Another example is Argentina. They came to the brink of bankruptcy, didn't make those tough decisions and went bankrupt.

Q: So there's no magic formula to divine from these historical examples so much as having the political will to make the tough choices?

A: Well, I think we really suffer from three afflictions today: myopia or near-sightedness, tunnel vision and self-centeredness. One of the things we really need to understand: The problem today is not today's deficits.

Today's deficits are not a big problem--they're imprudently high, but they're not the problem, because they're not even as high as the deficits used to be as a percentage of the economy in the 1980s. The problem is not today; the problem is where we're headed--because we're headed for a tsunami of spending that could swamp the ship of state like nothing we've ever seen before.

Q: Former Federal Reserve Chairman Alan Greenspan raised eyebrows recently with his pronouncement that there's at least a 1-in-3 chance of recession in 2007. Does GAO have an outlook for the economy and the chances of recession in 2007-2008? How, if at all, would slower economic growth in the here and now impact your forward-looking, long-term scenario?

A: Part of the problem is that we're running very large deficits at a time where we have relatively strong economic growth. We haven't been in a recession since November of 2001.

Obviously, if one was to go [into] a recession--and I'm not predicting that--that's not the time you're going to cut back on government spending; that's not the time you're going to end up raising taxes.

As a result, these are the good times. Six years ago, we were running surpluses and we were projected to have fiscal sustainability for 40-plus years. Today, we're running deficits, and the model that does the long-range simulation crashes at about 40 years.

So our situation has deteriorated dramatically in recent years because all the budget controls have expired, we've expanded entitlement programs through Medicare prescription drugs [and] we haven't placed the spending controls on the other entitlement programs that were intended to be placed on Medicare, for example.

We've increased spending dramatically--a lot of which is not related to the global war on terrorism, but some is--and we've engaged in significant tax cuts. The combination of all of those have taken us from surpluses and fiscal sustainability for 40-plus years to deficits and clear fiscal unsustainably and increasing vulnerability as time passes.

Q: With your many lectures, town meetings, media interviews and your general outspokenness on this issue, you've said you hope to make it a presidential campaign issue and to raise public awareness in the hope of spurring corrective action. Do you sense that you are gaining traction?

A: Yes. Due to the efforts of myself and many others, there are hopeful signs that we're making some progress.

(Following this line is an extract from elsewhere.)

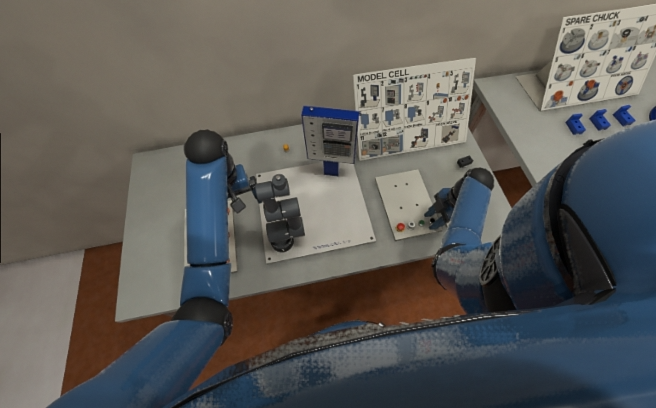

Three years ago, the administration said "Deficits don't matter."

Now they say, "Deficits matter, we need to balance the budget within five years, we need to make a significant down payment on our $50 trillion imbalance and we need to figure out the way forward."

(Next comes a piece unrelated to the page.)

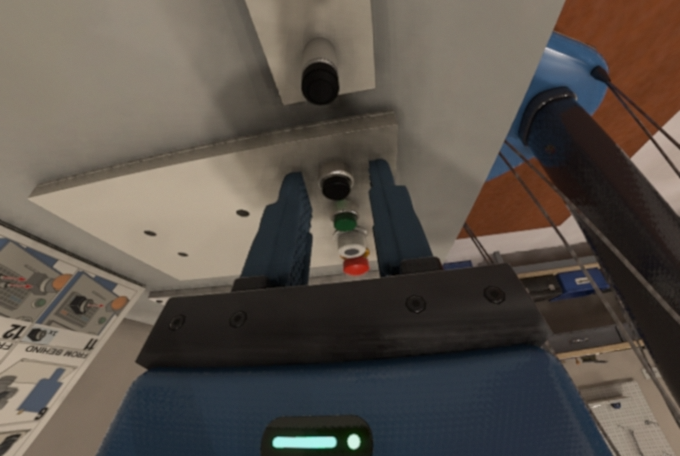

On Capitol Hill, there's increasing concern about our long-range fiscal outlook. A number of proposals [have been put forward] about potential commissions in order to try to set the table for some choices. Furthermore, there's more media interest in the issue.

Q: Given the audience that will be reading this interview, is there any specific action that you feel that lenders or the mortgage industry could be taking to help raise the public profile of this issue and/or to spur corrective action by leaders and policy-makers?

A: In the early 1990s, when we faced serious fiscal challenges, the business community was actively engaged in trying to help make sure that elected officials took steps to help deal with our large and growing fiscal challenge.

Unfortunately, the business community has largely been missing in action in recent years, and that has to change.

Charles Wisniowski is a correspondent for Mortgage Banking.